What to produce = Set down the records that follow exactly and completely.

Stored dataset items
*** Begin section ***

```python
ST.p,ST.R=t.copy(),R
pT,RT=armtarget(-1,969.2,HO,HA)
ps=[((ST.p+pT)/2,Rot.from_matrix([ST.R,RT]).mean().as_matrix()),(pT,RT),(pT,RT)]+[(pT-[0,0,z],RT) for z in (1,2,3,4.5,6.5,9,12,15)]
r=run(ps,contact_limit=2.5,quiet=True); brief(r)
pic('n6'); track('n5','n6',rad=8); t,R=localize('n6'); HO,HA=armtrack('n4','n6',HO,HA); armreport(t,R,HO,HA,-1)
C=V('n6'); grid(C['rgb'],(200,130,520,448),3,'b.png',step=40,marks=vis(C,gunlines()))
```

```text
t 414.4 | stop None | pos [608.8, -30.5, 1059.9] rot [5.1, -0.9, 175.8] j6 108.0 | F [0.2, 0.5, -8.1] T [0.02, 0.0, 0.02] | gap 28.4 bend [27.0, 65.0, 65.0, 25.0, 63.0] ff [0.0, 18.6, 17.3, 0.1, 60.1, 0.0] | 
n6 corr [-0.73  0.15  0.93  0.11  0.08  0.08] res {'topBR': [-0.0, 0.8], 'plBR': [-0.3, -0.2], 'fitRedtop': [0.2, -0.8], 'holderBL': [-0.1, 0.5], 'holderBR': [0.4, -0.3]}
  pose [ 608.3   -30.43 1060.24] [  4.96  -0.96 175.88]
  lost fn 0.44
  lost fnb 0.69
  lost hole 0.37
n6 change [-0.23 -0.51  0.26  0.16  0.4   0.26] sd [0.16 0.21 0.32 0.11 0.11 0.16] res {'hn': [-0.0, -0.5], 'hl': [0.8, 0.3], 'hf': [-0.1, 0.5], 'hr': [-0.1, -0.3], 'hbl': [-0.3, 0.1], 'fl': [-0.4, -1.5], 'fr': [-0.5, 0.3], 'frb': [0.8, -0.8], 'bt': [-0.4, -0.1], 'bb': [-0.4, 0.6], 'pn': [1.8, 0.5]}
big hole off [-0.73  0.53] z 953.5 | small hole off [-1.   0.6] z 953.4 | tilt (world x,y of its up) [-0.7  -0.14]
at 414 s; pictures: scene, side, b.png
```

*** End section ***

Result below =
```python
ST.p,ST.R=t.copy(),R
pT,RT=armtarget(-1,969.2,HO,HA)
ps=[((ST.p+pT)/2,Rot.from_matrix([ST.R,RT]).mean().as_matrix()),(pT,RT),(pT,RT)]+[(pT-[0,0,z],RT) for z in (1,2,3,4.5,6.5,9,12,15)]
r=run(ps,contact_limit=2.5,quiet=True); brief(r)
pic('n6'); track('n5','n6',rad=8); t,R=localize('n6'); HO,HA=armtrack('n4','n6',HO,HA); armreport(t,R,HO,HA,-1)
C=V('n6'); grid(C['rgb'],(200,130,520,448),3,'b.png',step=40,marks=vis(C,gunlines()))
```

```text
t 414.4 | stop None | pos [608.8, -30.5, 1059.9] rot [5.1, -0.9, 175.8] j6 108.0 | F [0.2, 0.5, -8.1] T [0.02, 0.0, 0.02] | gap 28.4 bend [27.0, 65.0, 65.0, 25.0, 63.0] ff [0.0, 18.6, 17.3, 0.1, 60.1, 0.0] | 
n6 corr [-0.73  0.15  0.93  0.11  0.08  0.08] res {'topBR': [-0.0, 0.8], 'plBR': [-0.3, -0.2], 'fitRedtop': [0.2, -0.8], 'holderBL': [-0.1, 0.5], 'holderBR': [0.4, -0.3]}
  pose [ 608.3   -30.43 1060.24] [  4.96  -0.96 175.88]
  lost fn 0.44
  lost fnb 0.69
  lost hole 0.37
n6 change [-0.23 -0.51  0.26  0.16  0.4   0.26] sd [0.16 0.21 0.32 0.11 0.11 0.16] res {'hn': [-0.0, -0.5], 'hl': [0.8, 0.3], 'hf': [-0.1, 0.5], 'hr': [-0.1, -0.3], 'hbl': [-0.3, 0.1], 'fl': [-0.4, -1.5], 'fr': [-0.5, 0.3], 'frb': [0.8, -0.8], 'bt': [-0.4, -0.1], 'bb': [-0.4, 0.6], 'pn': [1.8, 0.5]}
big hole off [-0.73  0.53] z 953.5 | small hole off [-1.   0.6] z 953.4 | tilt (world x,y of its up) [-0.7  -0.14]
at 414 s; pictures: scene, side, b.png
```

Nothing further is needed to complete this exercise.